We see this grasping of the faux-utilitarian levers as clear as day in the recent news surrounding strike action. Apart from workforces such as train drivers or nurses, industrial (if we can really call it ‘industrial’) action has extended itself from the traditional working-class to the middle classes. Only a couple of days ago, it was announced that Civil Service Fast Stream graduates (earning £28k a year fresh out of university) were moving towards strike action, and the last few years have also been plagued with lecturers and professors striking. This is not to say these jobs are perfect and require no change, but it reveals something very interesting about the faux-utilitarian political system. In the faux-utilitarian narrative, all we ever hear about is talk of increasing equality, yet this exact same society has produced a political framework within which well-to-do bureaucratic servants and academics can strike, and receive establishment sympathy for it. But there is no chance for a minimum wage fast-food worker scolding his hands on hot grills of doing the same. 

So, how is this justified? This strike action is justified by utilitarian rhetoric. They tell us they are not striking for themselves, but for the future of education, students, graduates, patients, taxpayers, and/or broader society as a whole. A McDonald’s worker, for example, cannot wield the weapon that is utilitarian rhetoric. For it is extremely difficult to make a sound utilitarian defence of McDonald’s (believe me, I used to work there). The moral justification of strike actions, particularly outside of traditionally working-class manual labour sectors, is no longer based upon relative or comparative conditions, or even social class, but rather by a utilitarian checklist that is justified by the mere political administration of these sectors/institutions. It is not a nod towards or battle for truth/justice, but rather a self-justification that is designed to fit within the approved framework of faux-utilitarianism in order to justify their own actions. To be valid, you must be able to prove your utilitarian worth, even if there is no proof of a positive contribution to the majority of society. Without this utilitarian worth, your pay, social class, conditions, hours, or discontent, do not really matter. 

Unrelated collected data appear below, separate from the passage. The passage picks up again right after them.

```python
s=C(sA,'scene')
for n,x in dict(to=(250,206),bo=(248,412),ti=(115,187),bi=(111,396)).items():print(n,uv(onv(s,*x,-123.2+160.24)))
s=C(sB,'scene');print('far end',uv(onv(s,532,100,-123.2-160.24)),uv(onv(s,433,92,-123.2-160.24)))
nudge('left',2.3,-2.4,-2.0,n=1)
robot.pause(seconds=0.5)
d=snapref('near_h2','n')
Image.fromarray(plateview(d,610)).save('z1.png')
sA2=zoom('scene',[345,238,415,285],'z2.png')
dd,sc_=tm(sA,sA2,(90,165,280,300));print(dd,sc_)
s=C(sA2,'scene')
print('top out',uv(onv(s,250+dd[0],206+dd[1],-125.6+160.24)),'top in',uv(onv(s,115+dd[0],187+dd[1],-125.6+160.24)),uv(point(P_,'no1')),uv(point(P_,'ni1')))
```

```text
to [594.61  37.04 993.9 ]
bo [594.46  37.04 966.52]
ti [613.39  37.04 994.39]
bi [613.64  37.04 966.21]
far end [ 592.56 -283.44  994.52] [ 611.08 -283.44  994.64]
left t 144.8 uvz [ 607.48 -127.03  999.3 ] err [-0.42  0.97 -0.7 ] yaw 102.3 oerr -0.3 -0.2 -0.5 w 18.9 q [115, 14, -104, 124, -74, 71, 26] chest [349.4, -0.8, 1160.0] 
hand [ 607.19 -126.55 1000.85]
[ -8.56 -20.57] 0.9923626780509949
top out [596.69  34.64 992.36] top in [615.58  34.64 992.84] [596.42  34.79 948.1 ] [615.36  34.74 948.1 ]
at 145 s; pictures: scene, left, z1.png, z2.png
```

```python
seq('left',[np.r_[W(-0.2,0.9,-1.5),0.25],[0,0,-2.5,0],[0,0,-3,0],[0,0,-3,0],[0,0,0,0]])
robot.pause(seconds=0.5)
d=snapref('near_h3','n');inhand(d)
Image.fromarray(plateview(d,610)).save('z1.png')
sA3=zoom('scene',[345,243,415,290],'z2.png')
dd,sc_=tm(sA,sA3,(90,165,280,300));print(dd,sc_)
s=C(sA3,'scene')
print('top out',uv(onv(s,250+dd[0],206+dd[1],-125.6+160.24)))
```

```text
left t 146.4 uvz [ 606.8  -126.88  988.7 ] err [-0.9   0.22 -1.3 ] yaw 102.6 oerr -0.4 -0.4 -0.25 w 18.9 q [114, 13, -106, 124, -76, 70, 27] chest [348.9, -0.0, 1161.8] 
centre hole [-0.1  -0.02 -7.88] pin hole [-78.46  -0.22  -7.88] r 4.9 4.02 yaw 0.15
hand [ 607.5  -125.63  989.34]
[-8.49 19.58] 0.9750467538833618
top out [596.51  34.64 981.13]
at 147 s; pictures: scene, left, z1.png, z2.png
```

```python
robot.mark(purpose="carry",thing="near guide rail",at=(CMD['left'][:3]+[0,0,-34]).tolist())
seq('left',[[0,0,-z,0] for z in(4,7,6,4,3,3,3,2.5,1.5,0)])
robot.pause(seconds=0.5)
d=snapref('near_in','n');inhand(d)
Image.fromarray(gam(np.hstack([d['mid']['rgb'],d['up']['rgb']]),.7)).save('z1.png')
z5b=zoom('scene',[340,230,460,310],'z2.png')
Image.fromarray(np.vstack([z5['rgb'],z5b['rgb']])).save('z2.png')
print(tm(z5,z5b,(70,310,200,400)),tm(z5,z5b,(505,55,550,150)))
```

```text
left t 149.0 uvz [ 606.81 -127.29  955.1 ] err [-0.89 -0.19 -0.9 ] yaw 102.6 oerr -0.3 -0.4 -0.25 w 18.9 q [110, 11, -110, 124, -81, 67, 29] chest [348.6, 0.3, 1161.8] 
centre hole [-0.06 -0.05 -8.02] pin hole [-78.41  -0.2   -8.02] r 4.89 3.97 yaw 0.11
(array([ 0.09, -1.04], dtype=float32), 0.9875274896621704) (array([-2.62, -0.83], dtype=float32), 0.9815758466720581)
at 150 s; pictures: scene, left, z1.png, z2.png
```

But here is the real kicker: it does not matter whether the claims of wielding utilitarian, common-good value are actually true. All that really matters is being able to control the utilitarian narrative, and faux-utilitarianism is precisely this. It is the domination of political discourse and social life through a utilitarian philosophy, but with no interest as to whether we are objectively witnessing utilitarian outcomes. All things politically permissible by the current system are justified by talk of the common-good, yet very little attention is actually paid to whether this common-good is manifesting itself in wider society. What is being defended in modern political discourse is not really utilitarianism, but rather a utilitarian rhetoric that preserves the status-quo of modern liberal politics, that reactionarily allows it to preserve itself against all criticism or change.  So long as it can frame the opposing argument as being un-utilitarian, regardless of the proof in regard to policy outcome, no further justification is needed. And we swallow this en-masse daily.